An agricultural vehicle includes a chassis and a header carried by the chassis. The header includes a cutterbar with at least one cutting unit. The at least one cutting unit includes a rotary driver; a rotatable disc coupled to the rotary driver; at least one knife mount coupled to a disc surface of the rotatable disc and including a locking portion biased toward the disc surface; and a knife locked in at least one direction by the locking portion, the knife defining at least one cutting edge.

BACKGROUND

Agricultural vehicles such as mowers, combine harvesters, windrowers, and forage harvesters, are equipped with one or more cutting elements to sever crops and other plant material in a field. Many different styles of cutting elements exist, depending on the application and desired cut characteristics. Mowers for cutting hay, for example, may be equipped with disc-type cutting elements that rotate to cut hay as the mower travels across the field. Alternatively, the mower may be equipped with sickle-type cutting elements that reciprocate to cut crop material as the mower travels across a field.

SUMMARY

The present disclosure relates to a header for an agricultural vehicle with a knife mount having a locking portion biased toward a disc surface of a rotatable disc to lock a knife.

In some exemplary embodiments disclosed herein, an agricultural vehicle, includes a chassis and a header carried by the chassis. The header includes a cutterbar with at least one cutting unit. The at least one cutting unit includes a rotary driver; a rotatable disc coupled to the rotary driver; at least one knife mount coupled to a disc surface of the rotatable disc and including a locking portion biased toward the disc surface; and a knife locked in at least one direction by the locking portion, the knife defining at least one cutting edge.

In some exemplary embodiments disclosed herein, a header for an agricultural vehicle includes: a header frame; a rotary driver carried by the header frame; a rotatable disc coupled to the rotary driver; and at least one knife mount coupled to a disc surface of the rotatable disc and having a locking portion biased toward the disc surface to lock a knife in at least one direction.

In some exemplary embodiments disclosed herein, a method of mounting a knife in a header for an agricultural vehicle is provided.

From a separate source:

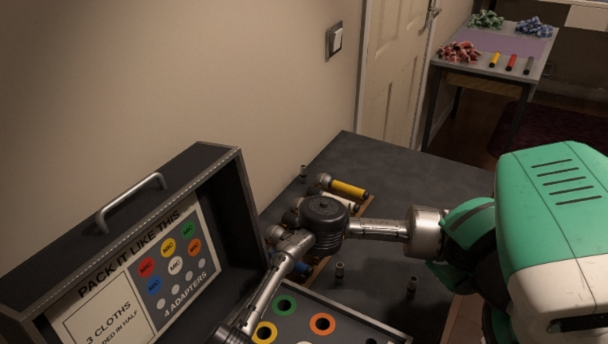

The header includes a rotatable disc and a knife mount coupled to the rotatable disc. The method includes: forcing a locking portion of the knife mount away from a disc surface of the rotatable disc, the locking portion being biased toward the disc surface; placing the knife adjacent to the disc surface; and releasing the locking portion such that the locking portion travels toward the disc surface and locks the knife in at least one direction.

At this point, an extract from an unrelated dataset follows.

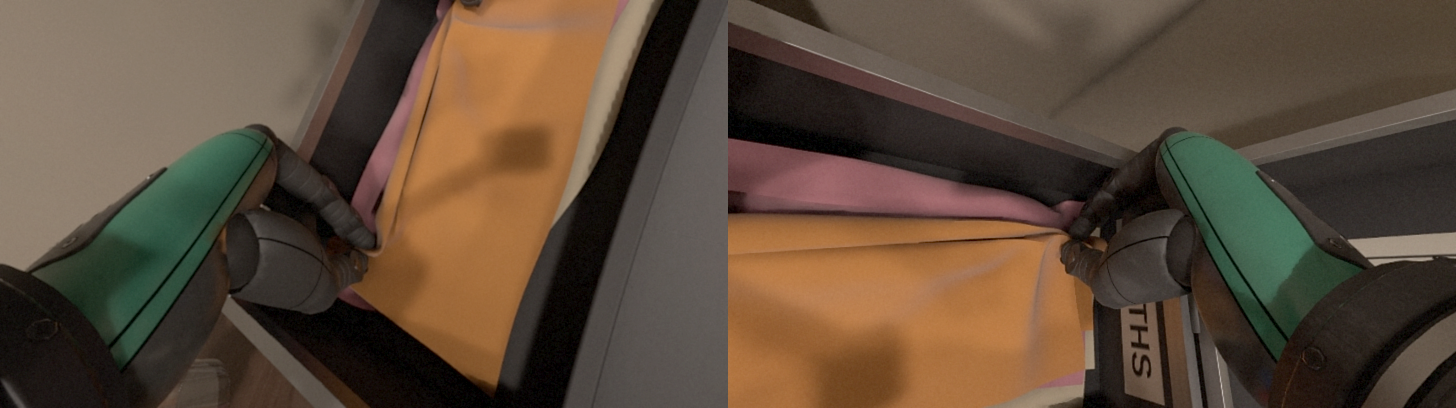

One possible benefit that may be realized by exemplary embodiments disclosed herein is the knife mount allows a knife to be quickly and easily installed or, if the knife dulls or breaks, replaced.

Another possible benefit that may be realized by exemplary embodiments disclosed herein is the knife may be pivotably locked in a knife slot so the knife does not pivot during cutting, which can improve cut quality.

DETAILED DESCRIPTION

Various terms relating to the methods and other aspects of the present disclosure are used throughout the specification and claims. Such terms are to be given their ordinary meaning in the art unless otherwise indicated. Other specifically defined terms are to be construed in a manner consistent with the definition provided herein.

The term “plurality” as used herein is defined as any amount or number greater or more than 1. In some embodiments, the term “plurality” means 2, 3, 4, 5, 6 or more.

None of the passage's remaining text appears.